Strike of the clinic employees in Cologne: Increasing workload in the nursing sector
Photo: Oliver Berg/ dpa
The medical director of the Essen University Hospital, Professor Jochen A. Werner, sees health care as being “massively” impaired because of the strikes that have been going on for ten weeks.
Due to the lack of staff and bottlenecks, there are sometimes "acutely threatening situations," said Werner.
The Ver.di trade union is leading a labor dispute with the employees at six NRW university hospitals in Aachen, Bonn, Cologne, Düsseldorf, Essen and Münster in order to achieve improvements in nursing in particular, but also in other hospital areas.
At the end of the day, a so-called "collective bargaining agreement" should be agreed, some of which already exist in other parts of Germany.
»I would have wished, especially against the background of a fundamental agreement on many factual issues, that Ver.di had reduced the intensity of the strike during the ongoing talks, as is usual in many collective bargaining negotiations that are conducted with the firm intention of reaching an agreement ' said Werner.
The 63-year-old doctor not only understands the demands for relief, he even supports them in principle.

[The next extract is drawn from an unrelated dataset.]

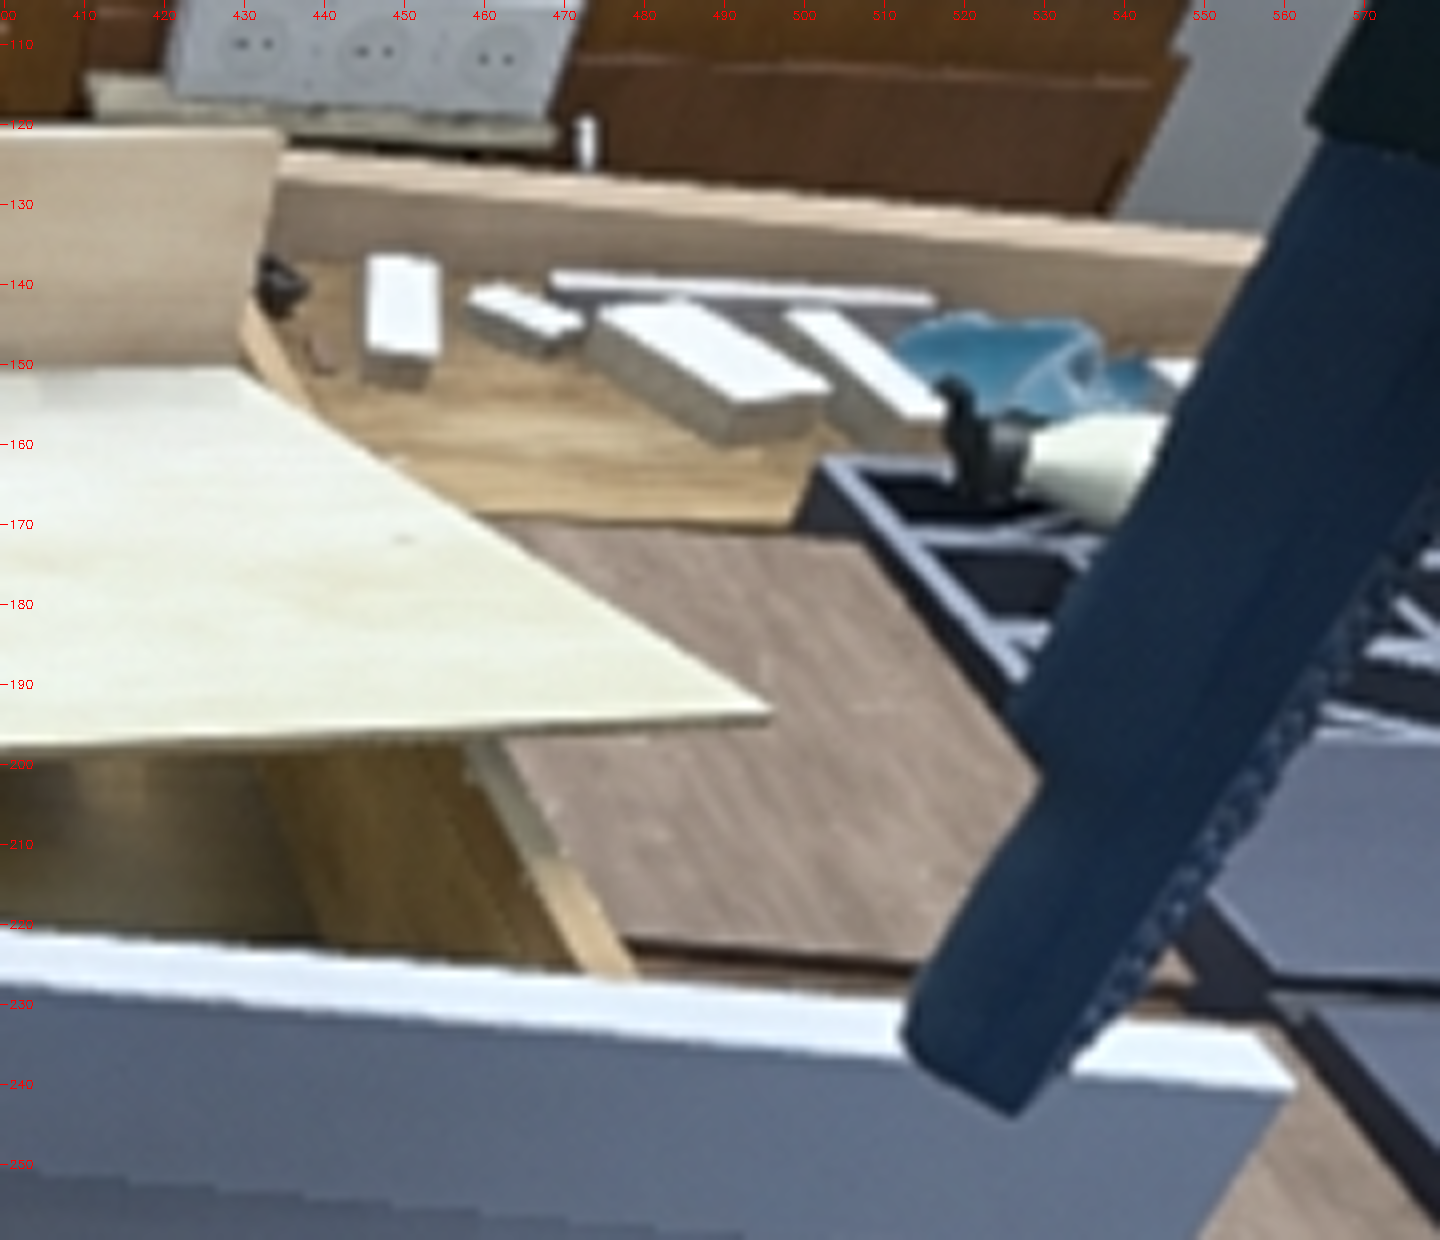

"The heads of the clinic have long seen an increasing workload, especially in the nursing area on the wards," said Werner.
“However, one must also say that an increasing workload is not the privilege of medicine, but a development that has also been observed in the entire industry and service sectors for many years.
The situation at the airports or in the trade reflects this particularly acutely at the moment.«
More than 10,000 operations across North Rhine-Westphalia have already had to be postponed because of the strikes, explained the head of the Essen clinic.
The ENT specialist has a hard time predicting when an agreement could be ready for signature: "From a very few days to many weeks."